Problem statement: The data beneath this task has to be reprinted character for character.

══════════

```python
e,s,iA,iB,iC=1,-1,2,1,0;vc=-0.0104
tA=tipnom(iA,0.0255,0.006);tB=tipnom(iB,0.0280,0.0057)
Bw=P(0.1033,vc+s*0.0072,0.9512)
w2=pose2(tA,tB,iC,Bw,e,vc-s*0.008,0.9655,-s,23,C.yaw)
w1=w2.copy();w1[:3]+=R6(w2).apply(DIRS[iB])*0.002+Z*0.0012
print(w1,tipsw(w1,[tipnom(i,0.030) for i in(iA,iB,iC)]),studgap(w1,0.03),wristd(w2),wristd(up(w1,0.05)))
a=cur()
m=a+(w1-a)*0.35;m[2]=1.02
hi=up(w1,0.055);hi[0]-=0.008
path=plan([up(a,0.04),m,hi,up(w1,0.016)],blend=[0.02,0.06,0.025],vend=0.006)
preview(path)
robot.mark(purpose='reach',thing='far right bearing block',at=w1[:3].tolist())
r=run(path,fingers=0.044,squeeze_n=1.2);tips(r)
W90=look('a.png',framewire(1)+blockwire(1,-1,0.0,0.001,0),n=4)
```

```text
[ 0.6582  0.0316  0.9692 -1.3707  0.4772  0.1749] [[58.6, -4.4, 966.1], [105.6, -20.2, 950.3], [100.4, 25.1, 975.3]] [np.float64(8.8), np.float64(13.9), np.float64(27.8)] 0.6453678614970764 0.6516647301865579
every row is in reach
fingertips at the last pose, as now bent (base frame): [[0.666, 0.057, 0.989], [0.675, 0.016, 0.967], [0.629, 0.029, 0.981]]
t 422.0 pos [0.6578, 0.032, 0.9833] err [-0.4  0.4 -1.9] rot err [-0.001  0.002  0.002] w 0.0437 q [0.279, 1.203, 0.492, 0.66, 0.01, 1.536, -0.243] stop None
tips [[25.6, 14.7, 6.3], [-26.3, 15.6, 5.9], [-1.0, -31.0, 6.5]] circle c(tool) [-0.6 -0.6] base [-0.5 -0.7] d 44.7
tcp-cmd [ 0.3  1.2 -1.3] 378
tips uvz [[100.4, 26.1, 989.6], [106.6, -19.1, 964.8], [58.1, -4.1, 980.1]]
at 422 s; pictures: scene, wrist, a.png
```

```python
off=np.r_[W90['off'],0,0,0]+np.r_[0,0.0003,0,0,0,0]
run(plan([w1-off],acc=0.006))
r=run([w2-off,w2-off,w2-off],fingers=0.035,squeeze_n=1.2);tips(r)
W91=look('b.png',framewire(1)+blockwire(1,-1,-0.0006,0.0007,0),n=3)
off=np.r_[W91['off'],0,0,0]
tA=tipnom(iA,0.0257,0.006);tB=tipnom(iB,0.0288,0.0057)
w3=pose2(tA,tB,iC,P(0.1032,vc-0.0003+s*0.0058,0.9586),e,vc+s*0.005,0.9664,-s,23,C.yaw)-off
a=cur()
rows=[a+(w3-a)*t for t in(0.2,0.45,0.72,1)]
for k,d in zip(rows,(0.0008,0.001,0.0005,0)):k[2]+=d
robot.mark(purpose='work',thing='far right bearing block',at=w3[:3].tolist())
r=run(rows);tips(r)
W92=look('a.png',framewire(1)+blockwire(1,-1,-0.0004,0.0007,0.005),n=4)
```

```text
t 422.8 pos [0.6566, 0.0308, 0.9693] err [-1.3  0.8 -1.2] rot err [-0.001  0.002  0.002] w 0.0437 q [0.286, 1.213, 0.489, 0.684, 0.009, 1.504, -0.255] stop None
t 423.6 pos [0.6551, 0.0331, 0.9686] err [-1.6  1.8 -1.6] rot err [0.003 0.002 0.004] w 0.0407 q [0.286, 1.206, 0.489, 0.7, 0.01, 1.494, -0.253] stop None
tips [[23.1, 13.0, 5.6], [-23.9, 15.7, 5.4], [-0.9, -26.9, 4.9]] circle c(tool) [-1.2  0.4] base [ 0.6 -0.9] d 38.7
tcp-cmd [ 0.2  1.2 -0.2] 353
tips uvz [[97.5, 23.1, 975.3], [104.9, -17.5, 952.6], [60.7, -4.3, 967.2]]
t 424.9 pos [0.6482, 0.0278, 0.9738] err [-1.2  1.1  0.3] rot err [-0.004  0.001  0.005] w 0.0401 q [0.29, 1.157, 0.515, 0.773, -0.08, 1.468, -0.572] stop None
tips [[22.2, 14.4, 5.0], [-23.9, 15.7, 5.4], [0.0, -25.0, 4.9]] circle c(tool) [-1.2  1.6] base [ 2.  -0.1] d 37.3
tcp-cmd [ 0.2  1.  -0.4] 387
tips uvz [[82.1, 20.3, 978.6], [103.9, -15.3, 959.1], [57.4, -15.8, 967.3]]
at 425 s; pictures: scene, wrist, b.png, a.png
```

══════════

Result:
```python
e,s,iA,iB,iC=1,-1,2,1,0;vc=-0.0104
tA=tipnom(iA,0.0255,0.006);tB=tipnom(iB,0.0280,0.0057)
Bw=P(0.1033,vc+s*0.0072,0.9512)
w2=pose2(tA,tB,iC,Bw,e,vc-s*0.008,0.9655,-s,23,C.yaw)
w1=w2.copy();w1[:3]+=R6(w2).apply(DIRS[iB])*0.002+Z*0.0012
print(w1,tipsw(w1,[tipnom(i,0.030) for i in(iA,iB,iC)]),studgap(w1,0.03),wristd(w2),wristd(up(w1,0.05)))
a=cur()
m=a+(w1-a)*0.35;m[2]=1.02
hi=up(w1,0.055);hi[0]-=0.008
path=plan([up(a,0.04),m,hi,up(w1,0.016)],blend=[0.02,0.06,0.025],vend=0.006)
preview(path)
robot.mark(purpose='reach',thing='far right bearing block',at=w1[:3].tolist())
r=run(path,fingers=0.044,squeeze_n=1.2);tips(r)
W90=look('a.png',framewire(1)+blockwire(1,-1,0.0,0.001,0),n=4)
```

```text
[ 0.6582  0.0316  0.9692 -1.3707  0.4772  0.1749] [[58.6, -4.4, 966.1], [105.6, -20.2, 950.3], [100.4, 25.1, 975.3]] [np.float64(8.8), np.float64(13.9), np.float64(27.8)] 0.6453678614970764 0.6516647301865579
every row is in reach
fingertips at the last pose, as now bent (base frame): [[0.666, 0.057, 0.989], [0.675, 0.016, 0.967], [0.629, 0.029, 0.981]]
t 422.0 pos [0.6578, 0.032, 0.9833] err [-0.4  0.4 -1.9] rot err [-0.001  0.002  0.002] w 0.0437 q [0.279, 1.203, 0.492, 0.66, 0.01, 1.536, -0.243] stop None
tips [[25.6, 14.7, 6.3], [-26.3, 15.6, 5.9], [-1.0, -31.0, 6.5]] circle c(tool) [-0.6 -0.6] base [-0.5 -0.7] d 44.7
tcp-cmd [ 0.3  1.2 -1.3] 378
tips uvz [[100.4, 26.1, 989.6], [106.6, -19.1, 964.8], [58.1, -4.1, 980.1]]
at 422 s; pictures: scene, wrist, a.png
```

```python
off=np.r_[W90['off'],0,0,0]+np.r_[0,0.0003,0,0,0,0]
run(plan([w1-off],acc=0.006))
r=run([w2-off,w2-off,w2-off],fingers=0.035,squeeze_n=1.2);tips(r)
W91=look('b.png',framewire(1)+blockwire(1,-1,-0.0006,0.0007,0),n=3)
off=np.r_[W91['off'],0,0,0]
tA=tipnom(iA,0.0257,0.006);tB=tipnom(iB,0.0288,0.0057)
w3=pose2(tA,tB,iC,P(0.1032,vc-0.0003+s*0.0058,0.9586),e,vc+s*0.005,0.9664,-s,23,C.yaw)-off
a=cur()
rows=[a+(w3-a)*t for t in(0.2,0.45,0.72,1)]
for k,d in zip(rows,(0.0008,0.001,0.0005,0)):k[2]+=d
robot.mark(purpose='work',thing='far right bearing block',at=w3[:3].tolist())
r=run(rows);tips(r)
W92=look('a.png',framewire(1)+blockwire(1,-1,-0.0004,0.0007,0.005),n=4)
```

```text
t 422.8 pos [0.6566, 0.0308, 0.9693] err [-1.3  0.8 -1.2] rot err [-0.001  0.002  0.002] w 0.0437 q [0.286, 1.213, 0.489, 0.684, 0.009, 1.504, -0.255] stop None
t 423.6 pos [0.6551, 0.0331, 0.9686] err [-1.6  1.8 -1.6] rot err [0.003 0.002 0.004] w 0.0407 q [0.286, 1.206, 0.489, 0.7, 0.01, 1.494, -0.253] stop None
tips [[23.1, 13.0, 5.6], [-23.9, 15.7, 5.4], [-0.9, -26.9, 4.9]] circle c(tool) [-1.2  0.4] base [ 0.6 -0.9] d 38.7
tcp-cmd [ 0.2  1.2 -0.2] 353
tips uvz [[97.5, 23.1, 975.3], [104.9, -17.5, 952.6], [60.7, -4.3, 967.2]]
t 424.9 pos [0.6482, 0.0278, 0.9738] err [-1.2  1.1  0.3] rot err [-0.004  0.001  0.005] w 0.0401 q [0.29, 1.157, 0.515, 0.773, -0.08, 1.468, -0.572] stop None
tips [[22.2, 14.4, 5.0], [-23.9, 15.7, 5.4], [0.0, -25.0, 4.9]] circle c(tool) [-1.2  1.6] base [ 2.  -0.1] d 37.3
tcp-cmd [ 0.2  1.  -0.4] 387
tips uvz [[82.1, 20.3, 978.6], [103.9, -15.3, 959.1], [57.4, -15.8, 967.3]]
at 425 s; pictures: scene, wrist, b.png, a.png
```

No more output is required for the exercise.